Through the use of innumerable literary devices, Melville unified his narrative and gave meaning and order to it. Such devices include irony, symbol, foreshadowing, suspense, biblical and mythological allusion, extended metaphor, rhetorical question, poetic diction, and simile. So extensive is the use of mythic figures, stories, and analogues, that the novel is inevitably interpreted as allegory.
Melville’s prose contains the rhythm of poetry. The sentences are long, the chapters short, often producing an impression of completeness. The story develops simply, unhurriedly, yet the action rises to frequent dramatic cataclysms. By making the story short, Melville shows himself as a writer at his deepest and most poetic.
Most of the writing is exposition. The events take place sequentially, but from a retrospective point of view. The sentences, long and somber, are packed — almost too full — with information. The newspaper account about Claggart’s death seems realistic, but its distortion of fact reveals society’s lack of contact with the world of the seaman. The inclusion of a ballad — not only published in Portsmouth but written by a friend of Billy’s, a fellow foretopman — presents an alternate view. The poem is crude, but intimately connected with the fate of an ordinary sailor who is executed, then dumped overboard to spend eternity at the bottom of the ocean.
Digressions, used at strategic moments, often give pertinent background to illuminate a particular event. In his contemplation of Admiral Nelson’s career, Melville gives an insight into the character of Captain Vere, particularly his outstanding ability and inflexible nature. By his artistic inclusion of such facts, the author gives Vere’s character vividness and verisimilitude.
Overall, the novel depends on sustained irony in that it dwells on the discrepancy between the anticipated and the real. The irony involves paradox, a statement actually self-contradictory or false. For example, Billy, hanged as a felon, is immortalized as a saint, blessed at the moment of his death by the sailors’ ironic repetition of his words, “God bless Captain Vere!” In addition to irony of statement, Melville employs irony of situation — that is, a discrepancy between the expected, or fitting outcome, and the actual outcome. Claggart, a key example, attempts to defeat Billy, but in so doing, brings about his own death.
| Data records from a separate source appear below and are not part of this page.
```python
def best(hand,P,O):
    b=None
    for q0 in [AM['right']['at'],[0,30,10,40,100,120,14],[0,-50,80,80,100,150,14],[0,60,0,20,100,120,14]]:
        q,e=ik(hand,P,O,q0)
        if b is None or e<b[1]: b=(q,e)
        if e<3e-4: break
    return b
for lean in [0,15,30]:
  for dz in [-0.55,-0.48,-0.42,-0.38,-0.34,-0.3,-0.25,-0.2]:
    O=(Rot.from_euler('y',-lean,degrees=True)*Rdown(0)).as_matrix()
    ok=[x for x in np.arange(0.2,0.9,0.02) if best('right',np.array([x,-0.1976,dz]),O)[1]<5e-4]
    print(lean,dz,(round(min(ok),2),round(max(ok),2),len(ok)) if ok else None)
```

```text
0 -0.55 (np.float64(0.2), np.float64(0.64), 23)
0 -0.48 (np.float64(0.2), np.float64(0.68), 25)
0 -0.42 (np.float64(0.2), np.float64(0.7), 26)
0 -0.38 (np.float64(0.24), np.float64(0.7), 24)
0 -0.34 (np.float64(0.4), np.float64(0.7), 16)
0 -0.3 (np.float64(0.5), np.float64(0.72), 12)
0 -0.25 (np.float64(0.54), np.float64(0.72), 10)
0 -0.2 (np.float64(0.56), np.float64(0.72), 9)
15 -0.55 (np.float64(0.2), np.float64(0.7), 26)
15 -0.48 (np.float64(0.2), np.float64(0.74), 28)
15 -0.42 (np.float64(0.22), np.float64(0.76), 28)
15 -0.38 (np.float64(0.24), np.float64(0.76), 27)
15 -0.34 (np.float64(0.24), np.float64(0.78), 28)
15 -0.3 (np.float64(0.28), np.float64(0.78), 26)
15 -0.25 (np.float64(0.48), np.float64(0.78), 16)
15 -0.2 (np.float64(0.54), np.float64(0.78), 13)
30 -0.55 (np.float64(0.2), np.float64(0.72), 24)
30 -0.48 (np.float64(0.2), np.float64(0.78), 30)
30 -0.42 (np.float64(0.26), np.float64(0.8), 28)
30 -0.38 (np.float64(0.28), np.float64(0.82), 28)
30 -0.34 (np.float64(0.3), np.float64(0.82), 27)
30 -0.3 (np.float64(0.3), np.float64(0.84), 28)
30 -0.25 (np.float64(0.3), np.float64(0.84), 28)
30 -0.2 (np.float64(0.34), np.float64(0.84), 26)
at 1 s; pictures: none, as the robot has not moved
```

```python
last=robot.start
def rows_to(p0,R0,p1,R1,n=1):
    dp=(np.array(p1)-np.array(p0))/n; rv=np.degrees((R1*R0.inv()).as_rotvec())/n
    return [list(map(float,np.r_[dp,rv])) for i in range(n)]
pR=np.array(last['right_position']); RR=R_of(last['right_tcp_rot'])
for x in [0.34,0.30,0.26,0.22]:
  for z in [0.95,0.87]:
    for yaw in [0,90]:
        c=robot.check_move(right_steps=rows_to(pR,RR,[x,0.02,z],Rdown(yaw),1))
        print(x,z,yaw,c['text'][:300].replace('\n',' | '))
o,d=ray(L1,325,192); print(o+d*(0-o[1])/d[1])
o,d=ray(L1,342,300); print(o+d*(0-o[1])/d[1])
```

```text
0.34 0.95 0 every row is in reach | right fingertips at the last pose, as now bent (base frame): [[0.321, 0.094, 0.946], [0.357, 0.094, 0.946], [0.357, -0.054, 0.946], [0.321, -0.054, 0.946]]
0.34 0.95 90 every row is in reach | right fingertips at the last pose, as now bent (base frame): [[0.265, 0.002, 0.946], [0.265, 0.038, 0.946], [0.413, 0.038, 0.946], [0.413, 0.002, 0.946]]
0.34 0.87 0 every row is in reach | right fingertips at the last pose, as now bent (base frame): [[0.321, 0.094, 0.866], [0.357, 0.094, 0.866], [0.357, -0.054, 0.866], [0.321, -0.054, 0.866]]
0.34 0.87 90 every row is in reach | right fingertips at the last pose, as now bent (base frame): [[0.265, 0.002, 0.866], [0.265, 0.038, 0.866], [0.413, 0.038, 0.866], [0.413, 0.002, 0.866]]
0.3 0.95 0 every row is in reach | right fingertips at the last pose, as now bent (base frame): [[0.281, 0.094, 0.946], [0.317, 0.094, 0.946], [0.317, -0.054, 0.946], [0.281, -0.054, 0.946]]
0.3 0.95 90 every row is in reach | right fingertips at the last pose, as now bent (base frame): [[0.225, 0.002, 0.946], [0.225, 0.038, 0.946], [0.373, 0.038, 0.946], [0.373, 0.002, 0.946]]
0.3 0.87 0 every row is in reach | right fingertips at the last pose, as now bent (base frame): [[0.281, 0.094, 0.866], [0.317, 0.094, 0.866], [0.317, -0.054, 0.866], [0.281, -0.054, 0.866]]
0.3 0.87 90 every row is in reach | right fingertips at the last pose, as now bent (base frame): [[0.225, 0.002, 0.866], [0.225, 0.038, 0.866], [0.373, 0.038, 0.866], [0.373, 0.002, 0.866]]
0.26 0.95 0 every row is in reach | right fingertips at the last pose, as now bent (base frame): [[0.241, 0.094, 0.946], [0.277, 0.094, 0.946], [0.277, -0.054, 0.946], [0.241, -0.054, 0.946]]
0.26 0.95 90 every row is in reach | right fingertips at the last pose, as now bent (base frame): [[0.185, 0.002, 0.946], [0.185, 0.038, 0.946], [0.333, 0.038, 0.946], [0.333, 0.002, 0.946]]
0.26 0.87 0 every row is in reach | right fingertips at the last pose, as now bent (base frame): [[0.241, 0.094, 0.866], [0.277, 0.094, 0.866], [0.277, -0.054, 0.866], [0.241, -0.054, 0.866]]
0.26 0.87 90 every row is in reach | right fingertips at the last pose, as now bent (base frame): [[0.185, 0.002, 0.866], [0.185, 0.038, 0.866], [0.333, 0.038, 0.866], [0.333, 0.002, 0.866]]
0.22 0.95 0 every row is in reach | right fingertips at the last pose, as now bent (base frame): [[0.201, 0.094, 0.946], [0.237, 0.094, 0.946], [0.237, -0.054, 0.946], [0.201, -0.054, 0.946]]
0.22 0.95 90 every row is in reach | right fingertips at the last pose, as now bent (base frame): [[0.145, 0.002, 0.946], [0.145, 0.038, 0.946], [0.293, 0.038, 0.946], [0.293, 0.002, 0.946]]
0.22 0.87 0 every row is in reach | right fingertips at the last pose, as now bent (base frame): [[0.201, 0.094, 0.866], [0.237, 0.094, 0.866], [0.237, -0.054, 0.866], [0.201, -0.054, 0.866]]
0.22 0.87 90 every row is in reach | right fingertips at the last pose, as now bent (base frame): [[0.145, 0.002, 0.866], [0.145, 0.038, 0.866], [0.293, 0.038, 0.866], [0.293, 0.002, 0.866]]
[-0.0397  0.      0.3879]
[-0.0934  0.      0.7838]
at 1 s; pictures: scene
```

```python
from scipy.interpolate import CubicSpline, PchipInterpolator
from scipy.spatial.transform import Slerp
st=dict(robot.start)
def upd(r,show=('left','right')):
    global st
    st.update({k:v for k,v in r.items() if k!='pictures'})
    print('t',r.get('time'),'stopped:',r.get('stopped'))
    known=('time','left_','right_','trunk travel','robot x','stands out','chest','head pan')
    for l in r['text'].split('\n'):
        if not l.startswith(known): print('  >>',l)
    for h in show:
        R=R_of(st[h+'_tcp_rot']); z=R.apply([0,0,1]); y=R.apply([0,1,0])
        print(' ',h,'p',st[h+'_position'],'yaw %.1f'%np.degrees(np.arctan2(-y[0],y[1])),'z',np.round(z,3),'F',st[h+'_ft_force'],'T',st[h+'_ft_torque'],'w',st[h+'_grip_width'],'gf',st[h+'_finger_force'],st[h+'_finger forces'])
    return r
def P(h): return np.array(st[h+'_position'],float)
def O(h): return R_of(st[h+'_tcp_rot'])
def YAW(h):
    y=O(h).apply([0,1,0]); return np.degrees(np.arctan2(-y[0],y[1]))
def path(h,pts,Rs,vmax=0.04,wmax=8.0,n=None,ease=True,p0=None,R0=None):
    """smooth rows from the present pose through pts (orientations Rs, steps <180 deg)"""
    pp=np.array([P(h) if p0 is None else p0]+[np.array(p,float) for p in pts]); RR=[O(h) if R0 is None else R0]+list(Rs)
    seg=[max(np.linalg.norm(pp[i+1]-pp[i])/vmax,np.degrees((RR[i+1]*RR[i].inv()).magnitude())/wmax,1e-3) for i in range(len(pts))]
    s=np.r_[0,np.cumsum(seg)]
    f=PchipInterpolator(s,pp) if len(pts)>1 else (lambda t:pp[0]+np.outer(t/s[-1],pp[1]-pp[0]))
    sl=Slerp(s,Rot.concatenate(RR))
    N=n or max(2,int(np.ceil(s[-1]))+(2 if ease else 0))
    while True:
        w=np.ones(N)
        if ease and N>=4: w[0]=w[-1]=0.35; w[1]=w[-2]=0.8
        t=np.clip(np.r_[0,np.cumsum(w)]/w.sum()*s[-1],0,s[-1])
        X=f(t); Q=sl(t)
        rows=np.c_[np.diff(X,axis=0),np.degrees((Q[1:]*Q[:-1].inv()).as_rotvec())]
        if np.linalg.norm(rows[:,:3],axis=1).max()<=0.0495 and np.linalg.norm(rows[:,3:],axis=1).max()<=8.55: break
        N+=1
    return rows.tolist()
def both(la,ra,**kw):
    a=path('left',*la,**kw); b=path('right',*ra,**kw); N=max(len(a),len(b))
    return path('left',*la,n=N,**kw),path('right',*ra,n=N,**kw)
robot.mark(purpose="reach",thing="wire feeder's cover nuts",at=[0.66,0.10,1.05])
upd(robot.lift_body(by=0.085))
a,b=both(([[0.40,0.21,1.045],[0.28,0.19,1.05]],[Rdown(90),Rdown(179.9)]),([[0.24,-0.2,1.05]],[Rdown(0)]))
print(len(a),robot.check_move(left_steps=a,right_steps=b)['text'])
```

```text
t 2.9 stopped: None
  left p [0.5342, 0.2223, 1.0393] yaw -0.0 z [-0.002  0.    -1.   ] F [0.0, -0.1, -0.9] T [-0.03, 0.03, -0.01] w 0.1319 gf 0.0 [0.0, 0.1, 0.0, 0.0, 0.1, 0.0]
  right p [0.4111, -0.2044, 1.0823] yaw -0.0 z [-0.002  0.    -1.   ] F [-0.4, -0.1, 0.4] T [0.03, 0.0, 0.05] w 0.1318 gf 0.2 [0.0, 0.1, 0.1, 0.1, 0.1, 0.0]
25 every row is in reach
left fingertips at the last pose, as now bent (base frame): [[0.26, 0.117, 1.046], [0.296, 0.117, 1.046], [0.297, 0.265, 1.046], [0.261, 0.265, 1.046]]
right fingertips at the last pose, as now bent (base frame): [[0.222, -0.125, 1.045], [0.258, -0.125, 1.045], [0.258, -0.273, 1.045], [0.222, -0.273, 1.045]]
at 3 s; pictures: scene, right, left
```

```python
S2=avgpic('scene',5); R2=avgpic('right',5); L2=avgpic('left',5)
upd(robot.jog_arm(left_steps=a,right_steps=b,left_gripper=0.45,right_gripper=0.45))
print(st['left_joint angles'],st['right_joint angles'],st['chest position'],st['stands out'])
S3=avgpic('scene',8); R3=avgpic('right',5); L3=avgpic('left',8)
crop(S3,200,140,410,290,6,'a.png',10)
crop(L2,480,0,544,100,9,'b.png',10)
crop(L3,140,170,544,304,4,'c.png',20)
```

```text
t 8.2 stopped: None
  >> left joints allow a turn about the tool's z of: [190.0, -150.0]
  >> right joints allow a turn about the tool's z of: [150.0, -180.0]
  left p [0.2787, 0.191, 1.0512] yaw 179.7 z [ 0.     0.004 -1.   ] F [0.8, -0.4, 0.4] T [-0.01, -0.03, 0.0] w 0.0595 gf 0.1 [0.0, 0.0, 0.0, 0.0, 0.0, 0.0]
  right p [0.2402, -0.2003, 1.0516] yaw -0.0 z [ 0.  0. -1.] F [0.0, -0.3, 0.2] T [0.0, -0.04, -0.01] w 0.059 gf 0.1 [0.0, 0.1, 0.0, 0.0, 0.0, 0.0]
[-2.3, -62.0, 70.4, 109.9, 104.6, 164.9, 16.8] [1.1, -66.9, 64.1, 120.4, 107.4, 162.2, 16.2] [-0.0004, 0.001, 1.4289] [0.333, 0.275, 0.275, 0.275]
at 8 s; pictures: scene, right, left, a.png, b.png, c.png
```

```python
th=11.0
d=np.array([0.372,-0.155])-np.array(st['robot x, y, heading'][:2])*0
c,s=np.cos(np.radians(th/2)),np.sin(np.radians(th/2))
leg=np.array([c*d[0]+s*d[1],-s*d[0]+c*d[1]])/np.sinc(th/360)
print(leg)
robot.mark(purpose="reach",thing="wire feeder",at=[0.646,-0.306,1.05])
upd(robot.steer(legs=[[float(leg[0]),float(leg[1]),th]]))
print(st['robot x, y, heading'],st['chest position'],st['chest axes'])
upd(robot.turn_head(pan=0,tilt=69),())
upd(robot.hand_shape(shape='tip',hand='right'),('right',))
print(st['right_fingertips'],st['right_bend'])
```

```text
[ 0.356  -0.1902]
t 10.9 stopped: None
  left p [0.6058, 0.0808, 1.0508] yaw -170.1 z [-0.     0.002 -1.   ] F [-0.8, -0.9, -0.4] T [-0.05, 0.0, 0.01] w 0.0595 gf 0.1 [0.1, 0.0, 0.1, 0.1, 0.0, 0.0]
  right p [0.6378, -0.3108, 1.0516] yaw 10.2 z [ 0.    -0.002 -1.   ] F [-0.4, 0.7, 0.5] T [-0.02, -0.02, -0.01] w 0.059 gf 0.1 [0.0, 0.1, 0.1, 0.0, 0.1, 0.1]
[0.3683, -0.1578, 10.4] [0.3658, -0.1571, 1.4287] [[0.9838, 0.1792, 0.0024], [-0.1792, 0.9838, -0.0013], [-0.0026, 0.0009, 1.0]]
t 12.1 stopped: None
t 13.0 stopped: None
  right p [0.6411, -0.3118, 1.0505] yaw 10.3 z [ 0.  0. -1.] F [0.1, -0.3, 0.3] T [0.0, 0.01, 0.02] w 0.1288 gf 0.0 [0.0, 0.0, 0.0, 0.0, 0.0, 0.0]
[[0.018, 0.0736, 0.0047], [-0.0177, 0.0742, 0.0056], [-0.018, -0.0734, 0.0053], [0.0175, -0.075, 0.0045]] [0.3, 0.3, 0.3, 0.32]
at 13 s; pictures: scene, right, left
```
Crucial, too, to the structure and meaning is symbol. Melville, a thorough and serious Bible reader, dwells on biblical symbolism. Foremost among the symbols are those of Christ and the Crucifixion. Billy, a Christ-like figure, hesitates to defend himself before the judges. Like Christ in the Garden of Gethsemane, Billy shares a moment with Captain Vere in the stateroom before his death.
Yet Billy is not perfect. His flaw, the stammer, suggests original sin. In spite of the defect, however, Billy’s character conveys the idea that his soul belongs to the heavenly and not the earthly world, as is apparent to the chaplain. His fate is similar to the one Jesus suffered. Under strict codes, the Mosaic Law and the Mutiny Act, the two were condemned to death. The courts that try them realize that the charges are only superficial. Billy, like Jesus, dies with a prayer upon his lips. After the hero’s death, all nature responds as the sky and sea alter their appearance. The birds cry out a “cracked requiem.” Later, the men elevate Billy to the status of a saint.